Source: “The Old North Church,” on April 18, 1923. As found in The Price of Freedom.

Reverence

“Reverence…is the beginning of a proper conception of ourselves, of our relationship to each other, and our relationship to our Creator. Human nature cannot develop very far without it. The mind does not unfold, the creative faculty does not mature, the spirit does not unfold, the creative faculty does not mature, the spirit does not expand, save under the influence of reverence. It is the chief motive of obedience. It is only by a correct attitude of mind begun early in youth and carried through maturity that these desired results are like to be secured. It is along the path of reverence and obedience that the race has reached the goal of freedom, of self-government, of a higher morality, and a more abundant spiritual life.”

Source: “Authority And Religious Liberty,” on September 21, 1924. As found in Foundations of the Republic.

Revolution

“If a revolution meant a cleaning up of a bad situation and the substitution of a stable, permanent and free government it would have some merit. But when it means only a loss of life and property in order to substitute a new regime that is no better than the old, it accomplishes no constructive purpose. That is the reason our people regard revolutions with so much suspicion. They do not consider them as productive of genuine reform.”

Source: Calvin Coolidge Says, August 25, 1930.

Rights

“The individual has rights, but only the citizen has the power to protect rights. And the protection of rights is righteous.”

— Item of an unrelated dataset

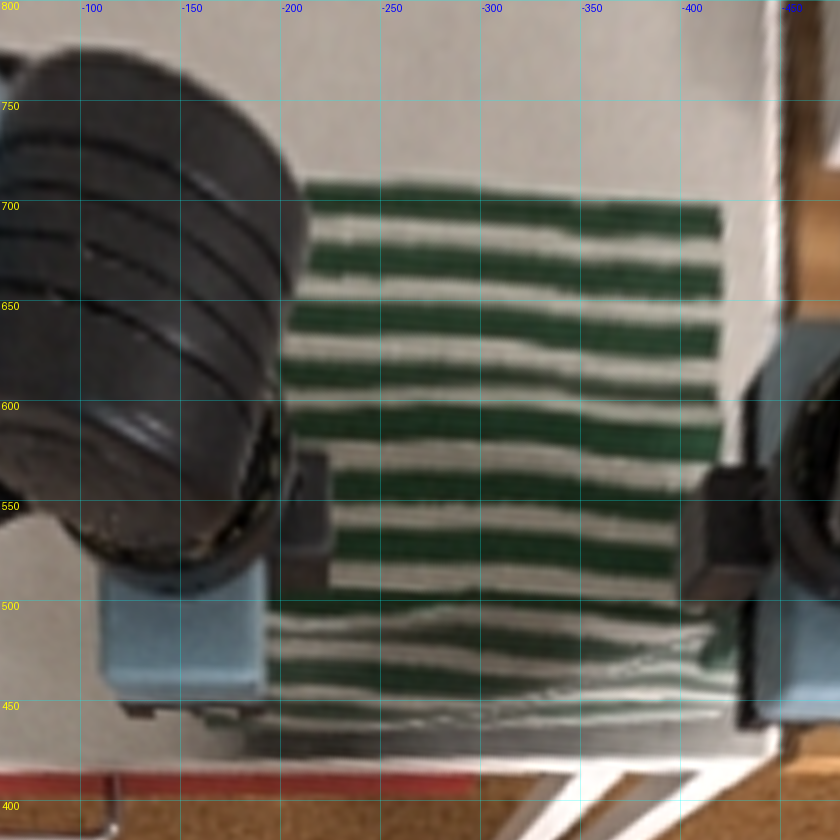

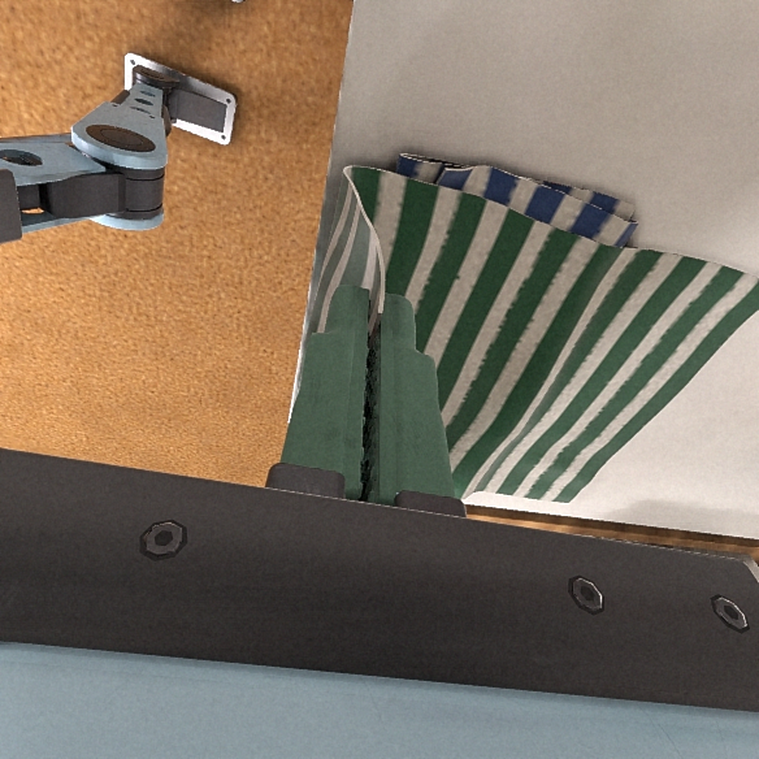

Source: “Andrew Carnegie: Organizer For Service,” on April 28, 1921. As found in The Price of Freedom.

“If ever the citizen comes to feel that our government does not protect him in the free and equal assertion of his rights at home and abroad, he will withdraw his allegiance from that government, as he ought to, and bestow it on some more worthy object.”

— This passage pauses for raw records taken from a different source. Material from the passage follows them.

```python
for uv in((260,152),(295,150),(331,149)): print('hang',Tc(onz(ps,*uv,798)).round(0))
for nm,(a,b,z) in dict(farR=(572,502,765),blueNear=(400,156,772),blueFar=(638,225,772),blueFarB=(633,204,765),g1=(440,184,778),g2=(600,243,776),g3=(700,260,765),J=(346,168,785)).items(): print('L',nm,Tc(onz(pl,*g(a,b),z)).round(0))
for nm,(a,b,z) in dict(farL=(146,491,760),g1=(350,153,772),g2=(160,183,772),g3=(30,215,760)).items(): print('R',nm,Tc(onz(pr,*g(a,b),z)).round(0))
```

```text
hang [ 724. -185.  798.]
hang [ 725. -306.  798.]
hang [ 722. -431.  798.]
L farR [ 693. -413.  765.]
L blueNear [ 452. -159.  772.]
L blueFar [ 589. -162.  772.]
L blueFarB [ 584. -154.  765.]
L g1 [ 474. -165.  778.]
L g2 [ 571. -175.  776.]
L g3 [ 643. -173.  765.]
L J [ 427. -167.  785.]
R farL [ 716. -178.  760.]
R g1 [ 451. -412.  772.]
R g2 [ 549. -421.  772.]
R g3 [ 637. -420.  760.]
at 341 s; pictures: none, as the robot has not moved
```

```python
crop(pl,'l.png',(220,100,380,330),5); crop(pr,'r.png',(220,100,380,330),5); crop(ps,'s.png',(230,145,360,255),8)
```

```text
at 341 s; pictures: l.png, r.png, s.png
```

Source: “Andrew Carnegie: Organizer For Service,” on April 28, 1921. As found in The Price of Freedom.

“There is no such thing as liberty without restraint. My rights are always represented by the duties of others. My freedom is always represented by the obedience of others. Their rights and their freedom are represented by my duties and my obedience. […] Any attempt to maintain rights, to secure freedom and liberty for ourselves without the observance of duties and the rendering of obedience toward others, is a contradiction of terms. It defeats itself.”

Source: “The Needs Of Education,” on December 21, 1922. As found in The Price of Freedom.

Russia

“It comes down to this: Russia has a right to her Soviets or whatever she wants, so long as she doesn’t disturb us. But to send a million dollars and a hundred agitators to China or to the United States is as much a making of war as would be the sending of an army.”